Mental Health: Not Just 'One in Four'

We know that mental health problems will affect nearly half of us (at least) directly in our lifetimes, and 40% of us by the age of 25, we need to accept that mental health needs to be in the spotlight not just for a couple of weeks or even months but at all times.
|

In the last month, the level of media interest in mental health and the lives of people with mental health problems has been higher than ever. A week of programmes on the BBC, a new five-year strategy for mental health care in England, a (first ever) speech by the Prime Minister and the Duchess of Cambridge's awareness-raising work about children's mental health have raised the volume significantly in the first couple of months of 2016.

In all of those discussions, it is often noted that at any one time about one in four of us will be experiencing a mental health condition, most commonly anxiety or depression. This widely quoted figure derives from the best available data about the prevalence of mental health problems, which among UK adults is 23%.

It is sometimes mistakenly stated, however, that one-in-four is the lifetime risk of mental ill health. Recently published survey data for the first time gives us a more reliable estimate of the real lifetime risk and, unsurprisingly, it is substantially greater. The 2014 Health Survey for England asked people whether they had ever experienced a mental illness and if they had been diagnosed. This identified that 44% of people had a mental health problem at least once in their lives, the vast majority of whom had already experienced a difficulty at least once by the age of 25. Among the 44% who had experienced a mental health problem, 26% had been diagnosed and 18% had not.

These important new statistics are an important reminder of just how common mental health problems are.
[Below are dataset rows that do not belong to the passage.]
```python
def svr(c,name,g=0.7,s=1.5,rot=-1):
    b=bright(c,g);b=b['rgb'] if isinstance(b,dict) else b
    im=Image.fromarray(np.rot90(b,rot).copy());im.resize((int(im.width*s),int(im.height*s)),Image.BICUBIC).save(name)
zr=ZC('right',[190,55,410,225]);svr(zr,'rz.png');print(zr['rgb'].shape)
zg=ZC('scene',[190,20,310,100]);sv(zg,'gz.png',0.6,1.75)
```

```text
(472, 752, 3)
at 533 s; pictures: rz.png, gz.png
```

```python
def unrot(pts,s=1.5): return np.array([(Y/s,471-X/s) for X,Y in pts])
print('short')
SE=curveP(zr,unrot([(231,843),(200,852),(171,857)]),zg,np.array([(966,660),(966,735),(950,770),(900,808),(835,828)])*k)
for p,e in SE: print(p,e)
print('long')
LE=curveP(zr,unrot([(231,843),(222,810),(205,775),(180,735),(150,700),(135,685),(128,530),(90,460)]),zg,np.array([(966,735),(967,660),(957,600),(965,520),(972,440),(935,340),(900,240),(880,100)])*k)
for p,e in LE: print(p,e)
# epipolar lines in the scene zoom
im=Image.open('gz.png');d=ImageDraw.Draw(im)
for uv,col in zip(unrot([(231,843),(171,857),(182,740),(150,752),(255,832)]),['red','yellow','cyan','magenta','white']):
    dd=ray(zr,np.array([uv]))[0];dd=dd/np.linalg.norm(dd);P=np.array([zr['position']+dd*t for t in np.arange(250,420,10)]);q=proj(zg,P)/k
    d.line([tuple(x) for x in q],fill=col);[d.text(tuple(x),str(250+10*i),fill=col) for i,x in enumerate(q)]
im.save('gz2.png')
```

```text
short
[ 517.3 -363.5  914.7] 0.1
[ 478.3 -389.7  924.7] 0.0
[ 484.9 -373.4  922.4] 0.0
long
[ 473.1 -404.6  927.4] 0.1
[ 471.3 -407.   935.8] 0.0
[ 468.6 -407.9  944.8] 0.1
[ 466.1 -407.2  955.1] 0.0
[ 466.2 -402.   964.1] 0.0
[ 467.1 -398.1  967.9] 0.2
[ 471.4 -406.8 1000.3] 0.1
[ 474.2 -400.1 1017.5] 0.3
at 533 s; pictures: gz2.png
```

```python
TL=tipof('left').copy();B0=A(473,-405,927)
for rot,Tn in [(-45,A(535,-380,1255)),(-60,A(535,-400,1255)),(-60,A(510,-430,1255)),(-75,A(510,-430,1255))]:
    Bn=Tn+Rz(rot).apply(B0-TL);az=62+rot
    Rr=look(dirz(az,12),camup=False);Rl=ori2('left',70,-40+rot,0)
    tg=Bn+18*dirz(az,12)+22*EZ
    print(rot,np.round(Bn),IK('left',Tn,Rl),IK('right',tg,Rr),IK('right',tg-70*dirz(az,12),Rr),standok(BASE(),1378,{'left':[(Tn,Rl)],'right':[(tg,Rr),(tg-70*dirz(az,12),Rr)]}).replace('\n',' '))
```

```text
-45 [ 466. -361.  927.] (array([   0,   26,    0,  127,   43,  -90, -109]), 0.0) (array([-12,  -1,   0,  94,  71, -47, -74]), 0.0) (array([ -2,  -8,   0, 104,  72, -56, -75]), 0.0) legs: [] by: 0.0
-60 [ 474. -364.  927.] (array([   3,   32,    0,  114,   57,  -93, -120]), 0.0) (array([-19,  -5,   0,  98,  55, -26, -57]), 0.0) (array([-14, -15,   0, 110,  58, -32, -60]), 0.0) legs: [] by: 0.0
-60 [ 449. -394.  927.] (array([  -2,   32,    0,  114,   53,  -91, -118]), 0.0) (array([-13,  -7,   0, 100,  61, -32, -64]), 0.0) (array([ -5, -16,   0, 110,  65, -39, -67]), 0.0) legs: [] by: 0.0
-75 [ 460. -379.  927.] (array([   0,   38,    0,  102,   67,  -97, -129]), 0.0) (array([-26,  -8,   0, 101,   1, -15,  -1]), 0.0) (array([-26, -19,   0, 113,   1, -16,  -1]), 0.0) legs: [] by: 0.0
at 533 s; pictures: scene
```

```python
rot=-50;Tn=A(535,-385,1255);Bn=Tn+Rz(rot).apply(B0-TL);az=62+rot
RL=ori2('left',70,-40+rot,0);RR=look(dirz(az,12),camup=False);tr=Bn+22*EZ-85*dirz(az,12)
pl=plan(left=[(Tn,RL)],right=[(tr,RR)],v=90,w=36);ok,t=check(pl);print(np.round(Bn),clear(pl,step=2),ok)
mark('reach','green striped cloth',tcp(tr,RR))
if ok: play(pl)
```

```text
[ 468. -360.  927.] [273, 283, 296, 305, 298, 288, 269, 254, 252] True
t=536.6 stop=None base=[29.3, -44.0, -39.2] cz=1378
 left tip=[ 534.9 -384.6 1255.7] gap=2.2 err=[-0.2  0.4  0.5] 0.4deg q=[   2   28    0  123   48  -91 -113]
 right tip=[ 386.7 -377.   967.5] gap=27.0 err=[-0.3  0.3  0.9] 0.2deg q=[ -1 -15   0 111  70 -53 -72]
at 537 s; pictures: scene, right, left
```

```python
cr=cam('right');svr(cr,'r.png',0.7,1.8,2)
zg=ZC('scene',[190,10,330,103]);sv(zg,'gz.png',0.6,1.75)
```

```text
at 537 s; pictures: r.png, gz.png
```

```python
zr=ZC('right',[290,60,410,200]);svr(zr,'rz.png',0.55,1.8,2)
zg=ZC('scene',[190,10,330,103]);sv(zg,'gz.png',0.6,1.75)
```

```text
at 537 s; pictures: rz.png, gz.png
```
Anything that affects almost half of us directly will by definition have an impact on every family and every community in the UK. It is not something that affects 'other people' in other families, schools or workplaces.

Efforts to put mental health on a par with physical health in the NHS and health policy have produced some significant successes but still have a long way to go. We now, for the first time, have two waiting time targets for mental health care. We have promises of 'new' funding for mental health services by 2020 amounting to around £1.3 billion. And we have seen commitment to improving mental health support not just from the NHS but from local authorities across the country (more than 70 of which now have member champions for mental health), from schools and from police forces nationwide.

But achieving true equality for mental health (and more importantly for people with mental health problems) is a job half done. Even with over a billion pounds more by 2020, mental health care is likely to receive the same share of NHS funding as it gets now (about 13% for 23% of all health need). People with mental health problems still fare badly at school, in the labour market, in the criminal justice system and many other areas of life. And poor mental health still too often goes hand in hand with poverty, debt, poor physical health and poor housing.

Recognising just how widespread poor mental health is will not in itself change attitudes, policies or spending decisions. But it should contribute to the growing realisation that marginalising mental health policy and people with mental health problems is unsustainable and unacceptable. From the first spark of life to the end of life, we need to make better mental health a common goal of all public services and a priority at every level of government.

Now we know that mental health problems will affect nearly half of us (at least) directly in our lifetimes, and 40% of us by the age of 25, we need to accept that mental health needs to be in the spotlight not just for a couple of weeks or even months but at all times.